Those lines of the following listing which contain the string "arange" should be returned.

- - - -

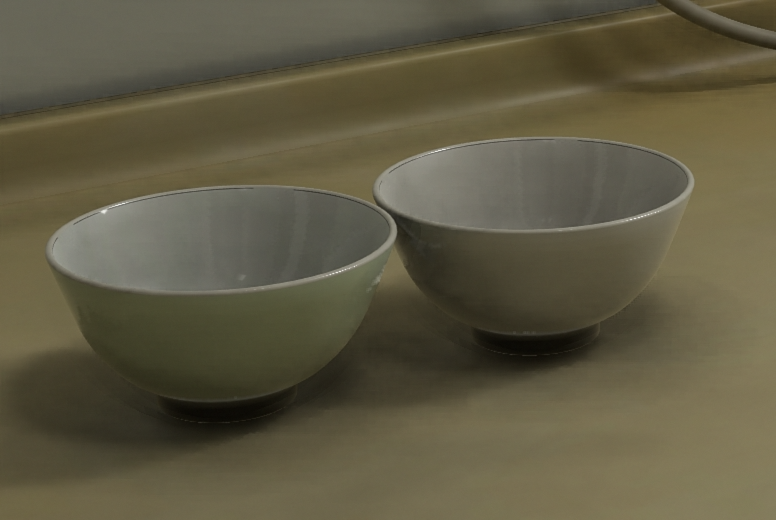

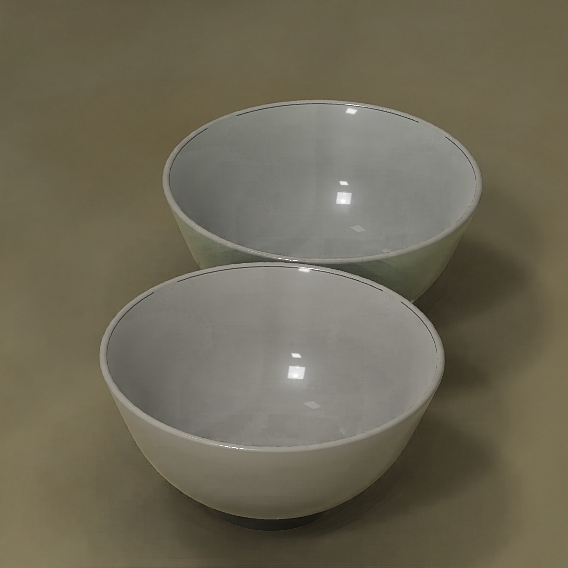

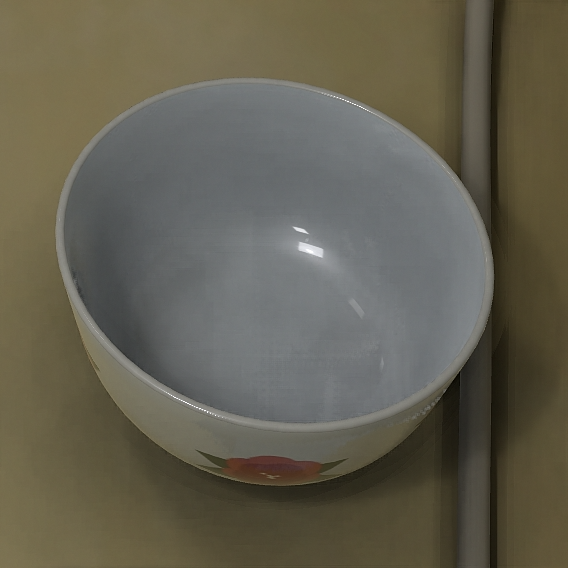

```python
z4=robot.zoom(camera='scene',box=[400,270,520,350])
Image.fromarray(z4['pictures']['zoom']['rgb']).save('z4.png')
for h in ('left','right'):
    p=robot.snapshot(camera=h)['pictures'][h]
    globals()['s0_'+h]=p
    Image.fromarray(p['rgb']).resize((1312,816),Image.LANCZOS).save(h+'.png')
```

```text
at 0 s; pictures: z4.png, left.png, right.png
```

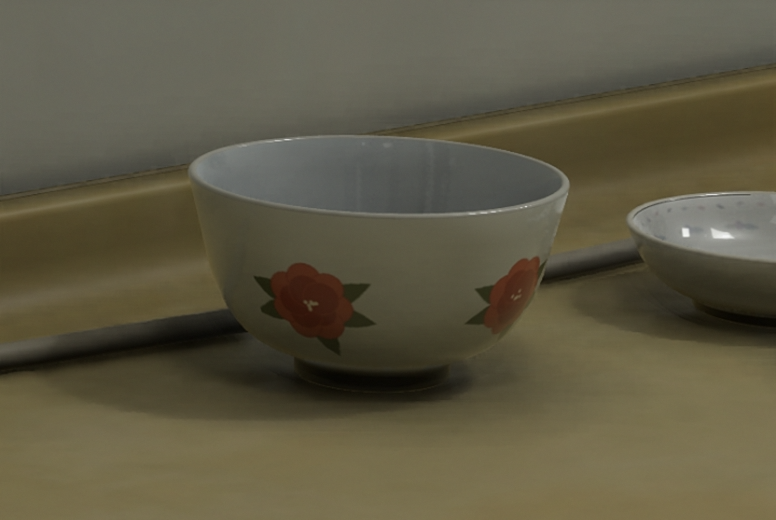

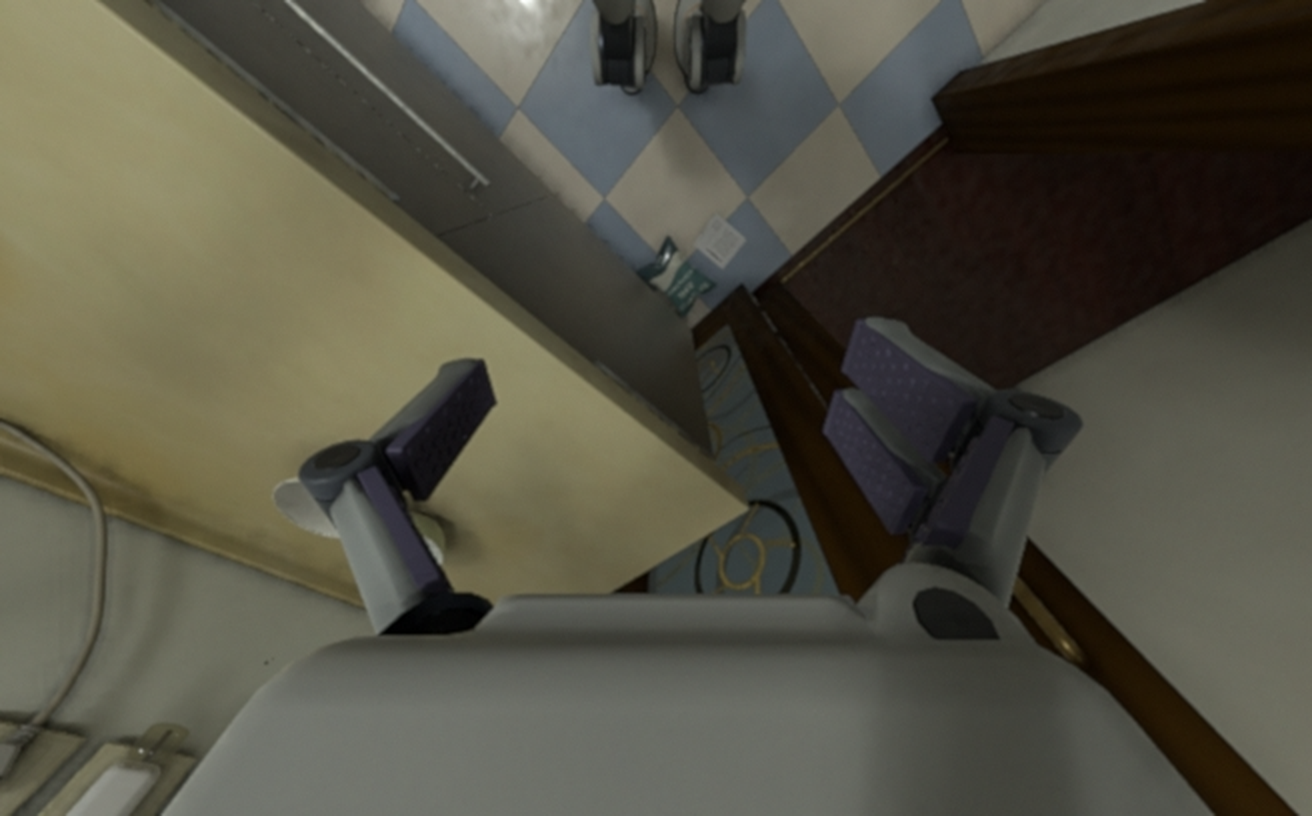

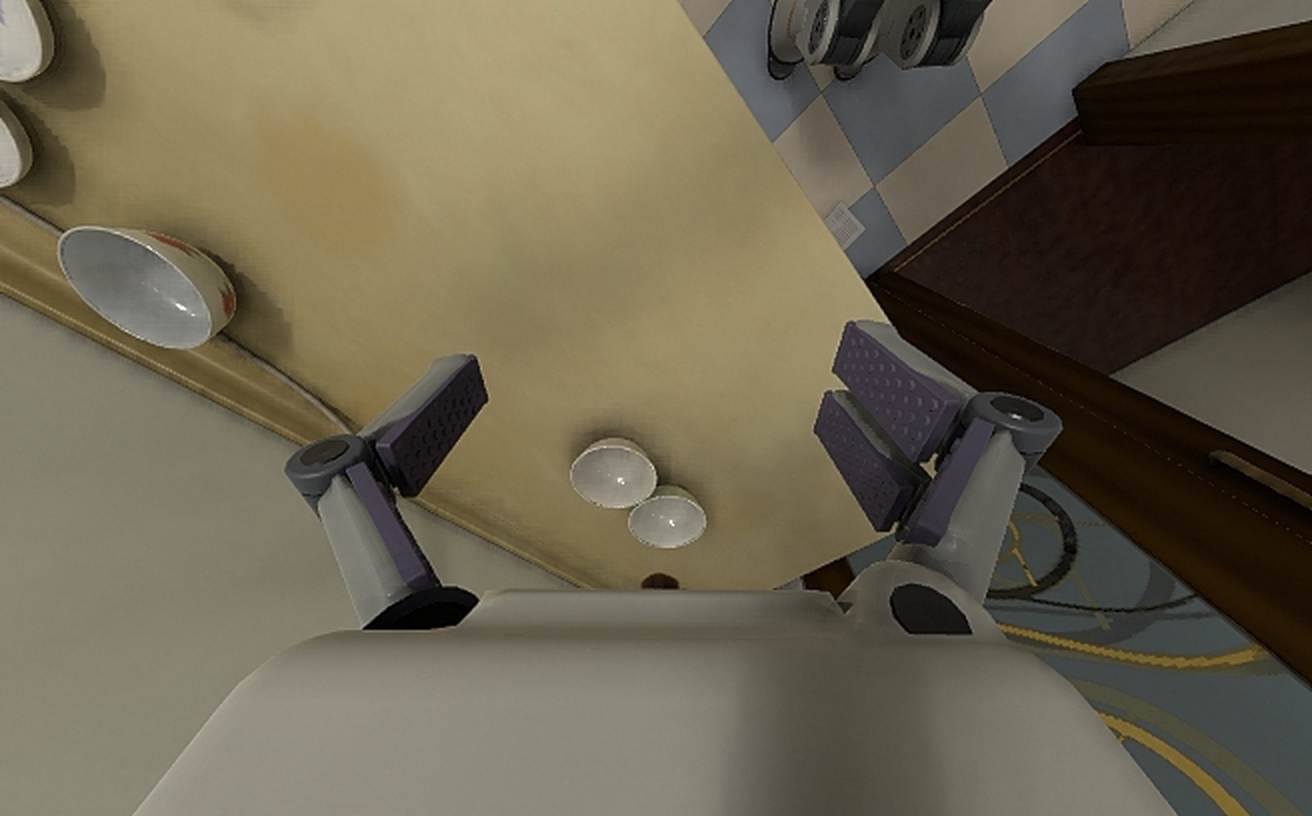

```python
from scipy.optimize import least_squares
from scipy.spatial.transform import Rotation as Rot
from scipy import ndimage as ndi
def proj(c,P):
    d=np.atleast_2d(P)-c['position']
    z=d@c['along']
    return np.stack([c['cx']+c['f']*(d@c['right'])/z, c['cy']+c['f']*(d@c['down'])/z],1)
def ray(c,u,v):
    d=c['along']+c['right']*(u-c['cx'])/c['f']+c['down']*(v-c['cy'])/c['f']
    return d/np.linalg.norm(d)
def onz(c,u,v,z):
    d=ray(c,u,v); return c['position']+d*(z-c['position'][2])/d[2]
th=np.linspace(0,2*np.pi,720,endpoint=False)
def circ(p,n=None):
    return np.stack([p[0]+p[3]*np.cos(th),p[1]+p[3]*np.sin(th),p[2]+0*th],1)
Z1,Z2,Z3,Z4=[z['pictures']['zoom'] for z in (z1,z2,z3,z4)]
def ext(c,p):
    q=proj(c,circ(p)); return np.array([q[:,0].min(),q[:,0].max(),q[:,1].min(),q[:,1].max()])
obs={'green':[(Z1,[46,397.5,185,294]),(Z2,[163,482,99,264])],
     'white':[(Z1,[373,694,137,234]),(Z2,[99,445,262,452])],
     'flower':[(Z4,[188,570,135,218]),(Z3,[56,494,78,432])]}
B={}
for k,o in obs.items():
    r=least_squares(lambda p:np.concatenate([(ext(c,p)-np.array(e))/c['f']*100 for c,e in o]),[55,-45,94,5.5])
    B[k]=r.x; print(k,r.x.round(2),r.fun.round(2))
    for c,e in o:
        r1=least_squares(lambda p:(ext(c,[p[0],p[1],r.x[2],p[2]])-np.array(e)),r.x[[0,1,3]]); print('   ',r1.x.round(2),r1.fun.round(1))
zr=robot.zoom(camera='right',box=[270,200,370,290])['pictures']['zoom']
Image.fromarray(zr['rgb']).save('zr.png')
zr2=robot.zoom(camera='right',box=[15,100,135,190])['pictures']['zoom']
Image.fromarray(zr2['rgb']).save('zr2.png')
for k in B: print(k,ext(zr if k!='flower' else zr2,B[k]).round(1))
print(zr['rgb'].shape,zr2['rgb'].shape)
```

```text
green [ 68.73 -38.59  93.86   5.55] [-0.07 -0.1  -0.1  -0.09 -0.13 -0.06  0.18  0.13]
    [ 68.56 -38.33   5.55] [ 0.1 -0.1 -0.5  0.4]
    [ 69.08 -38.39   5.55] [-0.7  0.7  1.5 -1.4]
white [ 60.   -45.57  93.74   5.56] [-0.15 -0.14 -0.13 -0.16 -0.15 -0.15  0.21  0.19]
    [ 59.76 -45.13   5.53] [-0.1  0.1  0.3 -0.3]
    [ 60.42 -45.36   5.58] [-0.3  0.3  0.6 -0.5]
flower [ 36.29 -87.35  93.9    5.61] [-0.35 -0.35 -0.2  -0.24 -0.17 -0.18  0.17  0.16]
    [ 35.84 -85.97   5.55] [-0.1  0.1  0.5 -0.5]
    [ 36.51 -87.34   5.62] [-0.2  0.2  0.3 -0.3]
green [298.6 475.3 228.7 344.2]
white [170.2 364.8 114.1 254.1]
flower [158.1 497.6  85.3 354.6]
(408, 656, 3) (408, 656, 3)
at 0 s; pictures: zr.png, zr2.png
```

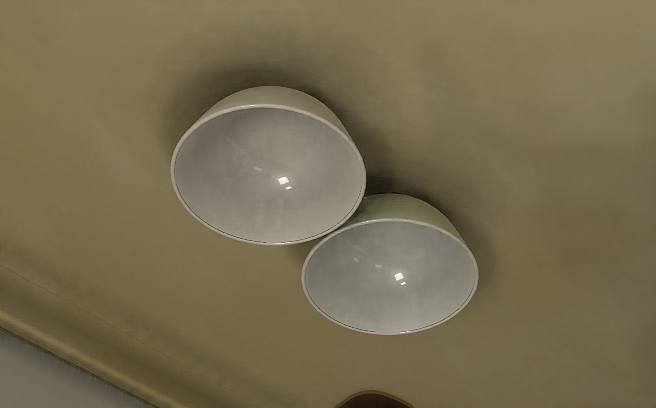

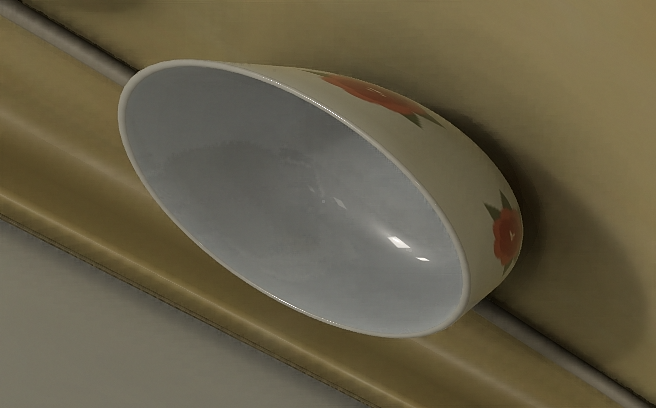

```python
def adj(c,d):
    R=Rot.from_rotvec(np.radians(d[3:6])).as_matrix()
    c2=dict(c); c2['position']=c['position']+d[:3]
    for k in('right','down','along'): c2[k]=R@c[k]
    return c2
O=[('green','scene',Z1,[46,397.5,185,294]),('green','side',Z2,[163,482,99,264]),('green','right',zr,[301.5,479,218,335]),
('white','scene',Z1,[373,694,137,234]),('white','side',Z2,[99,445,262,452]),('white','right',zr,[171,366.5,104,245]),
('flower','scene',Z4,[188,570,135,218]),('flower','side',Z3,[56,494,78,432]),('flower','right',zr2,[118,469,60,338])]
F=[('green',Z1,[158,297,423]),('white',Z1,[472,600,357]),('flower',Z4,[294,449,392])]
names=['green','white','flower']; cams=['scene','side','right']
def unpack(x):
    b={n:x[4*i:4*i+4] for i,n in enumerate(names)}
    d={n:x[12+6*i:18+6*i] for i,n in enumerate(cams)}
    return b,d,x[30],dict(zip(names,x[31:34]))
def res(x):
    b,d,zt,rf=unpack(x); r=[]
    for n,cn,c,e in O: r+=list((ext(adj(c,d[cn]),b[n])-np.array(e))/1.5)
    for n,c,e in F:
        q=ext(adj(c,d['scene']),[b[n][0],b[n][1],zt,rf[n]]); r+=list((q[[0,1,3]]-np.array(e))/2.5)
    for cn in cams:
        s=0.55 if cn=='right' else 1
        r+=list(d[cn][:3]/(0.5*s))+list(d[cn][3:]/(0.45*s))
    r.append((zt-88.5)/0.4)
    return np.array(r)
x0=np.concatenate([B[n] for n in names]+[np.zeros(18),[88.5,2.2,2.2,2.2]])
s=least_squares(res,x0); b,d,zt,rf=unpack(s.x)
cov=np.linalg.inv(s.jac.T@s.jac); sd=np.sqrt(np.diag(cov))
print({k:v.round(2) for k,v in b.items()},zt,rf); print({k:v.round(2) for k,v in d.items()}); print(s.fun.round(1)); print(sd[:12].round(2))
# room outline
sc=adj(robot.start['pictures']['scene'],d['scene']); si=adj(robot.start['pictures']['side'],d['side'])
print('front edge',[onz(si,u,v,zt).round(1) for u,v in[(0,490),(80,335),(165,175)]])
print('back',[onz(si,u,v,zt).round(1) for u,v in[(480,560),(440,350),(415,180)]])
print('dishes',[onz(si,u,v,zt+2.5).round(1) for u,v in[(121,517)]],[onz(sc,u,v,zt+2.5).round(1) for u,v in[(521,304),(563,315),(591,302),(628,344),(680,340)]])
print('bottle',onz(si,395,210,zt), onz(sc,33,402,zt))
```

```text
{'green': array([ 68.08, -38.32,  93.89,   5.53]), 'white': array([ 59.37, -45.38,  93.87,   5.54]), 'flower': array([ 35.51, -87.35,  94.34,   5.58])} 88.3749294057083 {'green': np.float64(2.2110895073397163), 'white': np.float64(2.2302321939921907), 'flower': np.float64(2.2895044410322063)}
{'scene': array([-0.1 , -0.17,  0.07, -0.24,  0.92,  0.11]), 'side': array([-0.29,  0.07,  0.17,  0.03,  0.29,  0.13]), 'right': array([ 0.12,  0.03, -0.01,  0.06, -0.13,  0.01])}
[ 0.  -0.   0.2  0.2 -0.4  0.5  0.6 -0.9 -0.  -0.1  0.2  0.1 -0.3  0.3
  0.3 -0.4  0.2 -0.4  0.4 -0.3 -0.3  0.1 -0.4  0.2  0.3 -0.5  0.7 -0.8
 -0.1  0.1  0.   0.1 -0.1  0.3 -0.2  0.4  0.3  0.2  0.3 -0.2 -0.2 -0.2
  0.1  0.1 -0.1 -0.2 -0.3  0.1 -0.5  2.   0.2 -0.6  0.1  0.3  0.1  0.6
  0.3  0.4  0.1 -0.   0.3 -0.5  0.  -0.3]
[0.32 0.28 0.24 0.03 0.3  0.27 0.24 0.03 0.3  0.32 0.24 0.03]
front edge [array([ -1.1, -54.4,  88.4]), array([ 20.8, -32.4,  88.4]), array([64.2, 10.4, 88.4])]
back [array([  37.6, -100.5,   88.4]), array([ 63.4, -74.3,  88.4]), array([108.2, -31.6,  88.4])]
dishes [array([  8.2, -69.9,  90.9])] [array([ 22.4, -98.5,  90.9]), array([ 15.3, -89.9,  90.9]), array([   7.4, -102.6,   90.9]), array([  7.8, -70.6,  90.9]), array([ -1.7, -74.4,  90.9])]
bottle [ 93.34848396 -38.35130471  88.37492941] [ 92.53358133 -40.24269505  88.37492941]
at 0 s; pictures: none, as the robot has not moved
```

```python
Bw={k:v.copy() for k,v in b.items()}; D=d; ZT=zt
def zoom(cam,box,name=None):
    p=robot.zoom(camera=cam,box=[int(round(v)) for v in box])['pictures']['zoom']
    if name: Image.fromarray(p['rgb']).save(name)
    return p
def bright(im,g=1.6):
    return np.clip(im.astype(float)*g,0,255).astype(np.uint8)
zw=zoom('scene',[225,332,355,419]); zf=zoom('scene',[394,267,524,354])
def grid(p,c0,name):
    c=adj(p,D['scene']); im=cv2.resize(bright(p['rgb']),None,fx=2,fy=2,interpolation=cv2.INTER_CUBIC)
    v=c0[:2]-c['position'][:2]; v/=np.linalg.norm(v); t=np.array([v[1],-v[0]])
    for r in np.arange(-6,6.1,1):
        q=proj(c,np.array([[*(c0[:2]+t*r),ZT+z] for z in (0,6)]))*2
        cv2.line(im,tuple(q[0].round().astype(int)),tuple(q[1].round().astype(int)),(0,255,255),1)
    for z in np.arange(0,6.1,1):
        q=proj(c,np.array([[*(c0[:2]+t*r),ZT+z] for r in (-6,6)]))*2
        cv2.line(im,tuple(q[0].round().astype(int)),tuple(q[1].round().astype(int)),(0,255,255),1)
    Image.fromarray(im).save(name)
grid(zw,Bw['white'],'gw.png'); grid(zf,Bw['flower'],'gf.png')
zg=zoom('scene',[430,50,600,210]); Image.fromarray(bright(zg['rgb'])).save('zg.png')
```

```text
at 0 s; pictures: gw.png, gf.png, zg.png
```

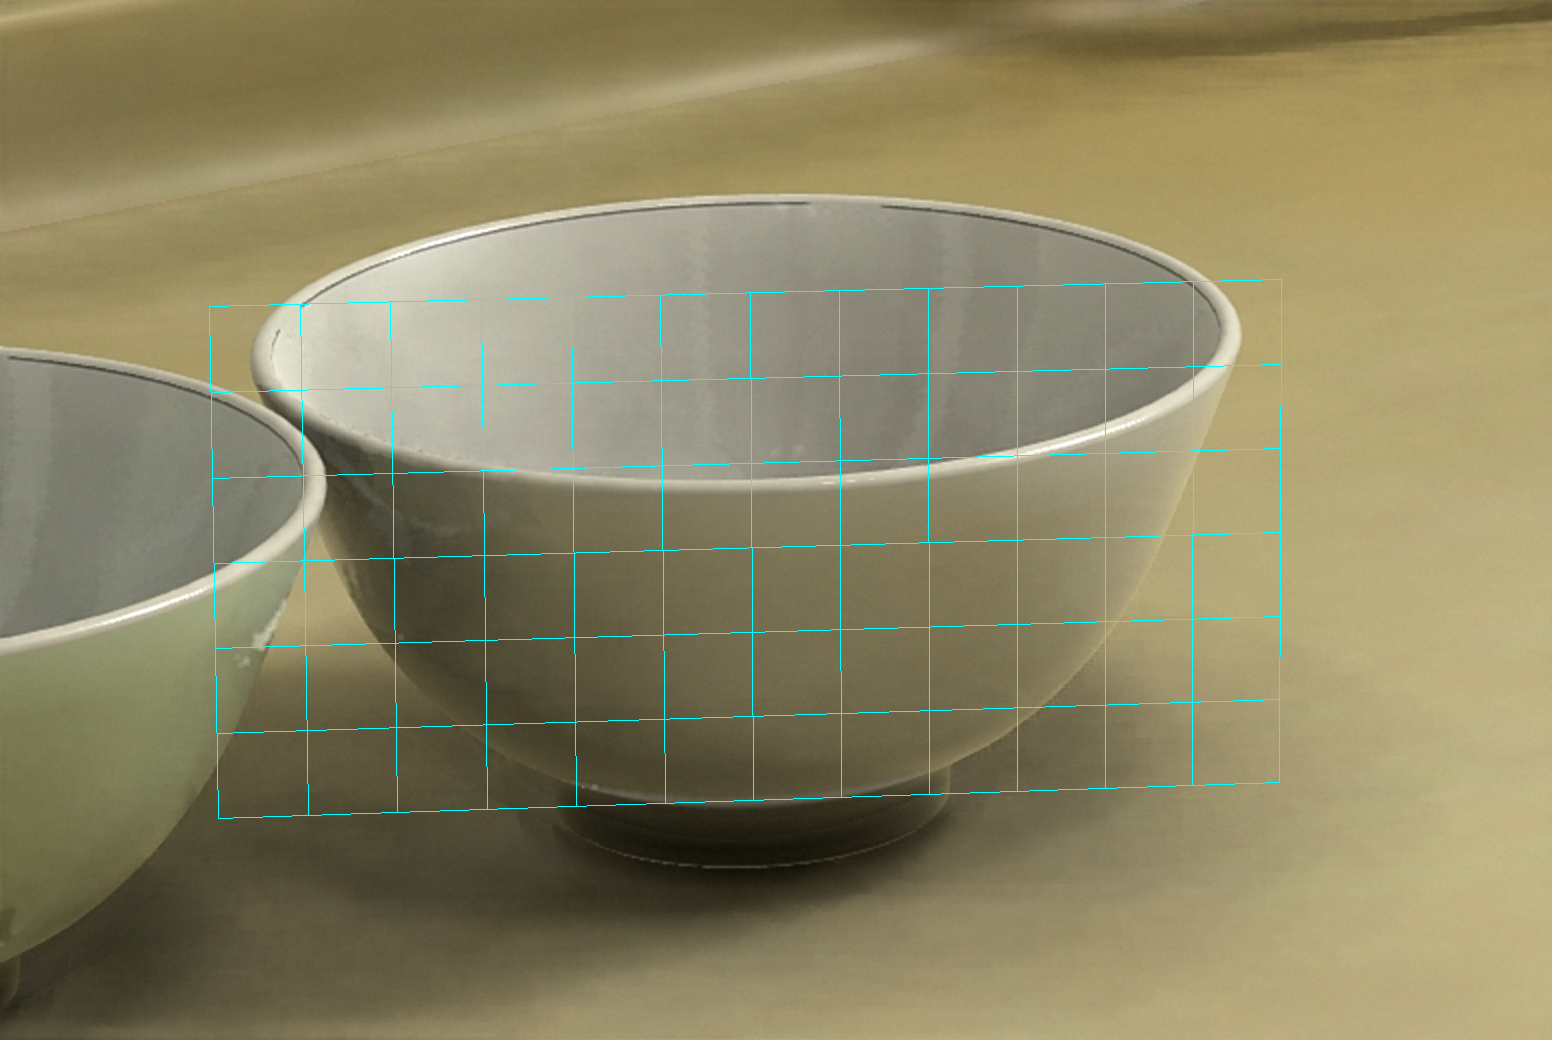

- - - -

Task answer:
    for r in np.arange(-6,6.1,1):
    for z in np.arange(0,6.1,1):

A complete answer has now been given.